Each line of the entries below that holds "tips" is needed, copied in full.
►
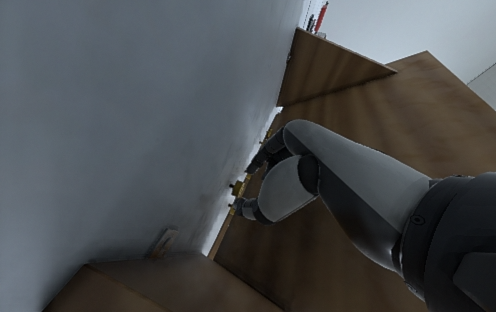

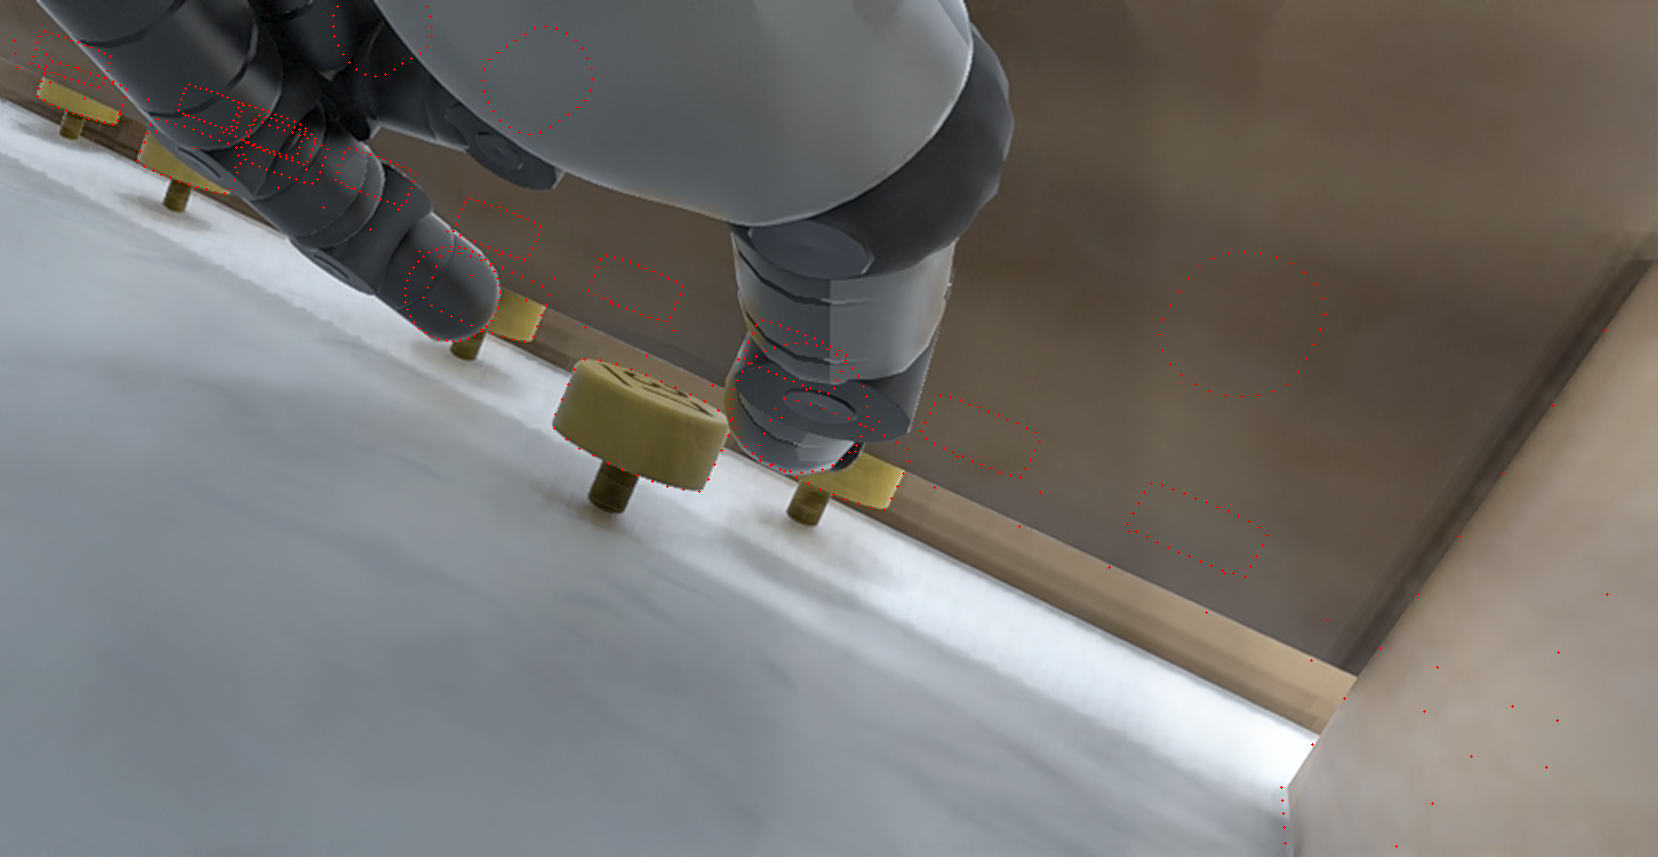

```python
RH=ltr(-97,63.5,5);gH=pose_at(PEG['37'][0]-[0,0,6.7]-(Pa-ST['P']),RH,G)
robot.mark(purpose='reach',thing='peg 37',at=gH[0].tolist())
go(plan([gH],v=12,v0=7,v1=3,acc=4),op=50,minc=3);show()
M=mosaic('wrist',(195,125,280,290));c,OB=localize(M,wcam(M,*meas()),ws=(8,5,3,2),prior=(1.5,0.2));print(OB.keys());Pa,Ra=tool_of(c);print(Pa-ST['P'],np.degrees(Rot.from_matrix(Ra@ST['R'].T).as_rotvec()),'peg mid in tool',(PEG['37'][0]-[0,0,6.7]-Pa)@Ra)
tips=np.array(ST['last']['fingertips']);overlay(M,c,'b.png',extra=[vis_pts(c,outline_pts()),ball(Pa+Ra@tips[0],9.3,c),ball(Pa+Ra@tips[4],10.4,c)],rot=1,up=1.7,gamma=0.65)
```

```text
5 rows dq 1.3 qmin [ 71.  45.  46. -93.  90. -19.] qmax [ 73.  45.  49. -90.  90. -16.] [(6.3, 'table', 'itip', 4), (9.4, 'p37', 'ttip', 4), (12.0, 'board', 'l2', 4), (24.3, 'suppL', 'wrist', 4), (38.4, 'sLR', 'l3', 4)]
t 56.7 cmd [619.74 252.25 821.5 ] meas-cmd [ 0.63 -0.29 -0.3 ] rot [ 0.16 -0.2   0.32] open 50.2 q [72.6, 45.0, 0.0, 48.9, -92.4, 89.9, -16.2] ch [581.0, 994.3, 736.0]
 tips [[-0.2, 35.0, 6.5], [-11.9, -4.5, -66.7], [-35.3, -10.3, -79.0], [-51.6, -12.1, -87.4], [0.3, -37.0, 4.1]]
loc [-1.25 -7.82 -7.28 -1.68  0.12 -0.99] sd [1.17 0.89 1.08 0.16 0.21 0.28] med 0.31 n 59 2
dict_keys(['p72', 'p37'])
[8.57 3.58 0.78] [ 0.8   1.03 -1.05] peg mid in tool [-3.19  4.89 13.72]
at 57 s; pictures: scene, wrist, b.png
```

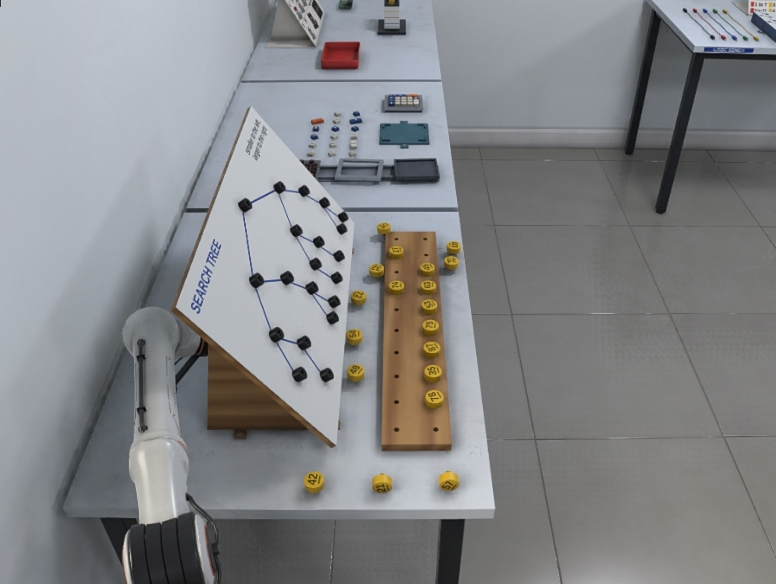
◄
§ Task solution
tips=np.array(ST['last']['fingertips']);overlay(M,c,'b.png',extra=[vis_pts(c,outline_pts()),ball(Pa+Ra@tips[0],9.3,c),ball(Pa+Ra@tips[4],10.4,c)],rot=1,up=1.7,gamma=0.65)
 tips [[-0.2, 35.0, 6.5], [-11.9, -4.5, -66.7], [-35.3, -10.3, -79.0], [-51.6, -12.1, -87.4], [0.3, -37.0, 4.1]]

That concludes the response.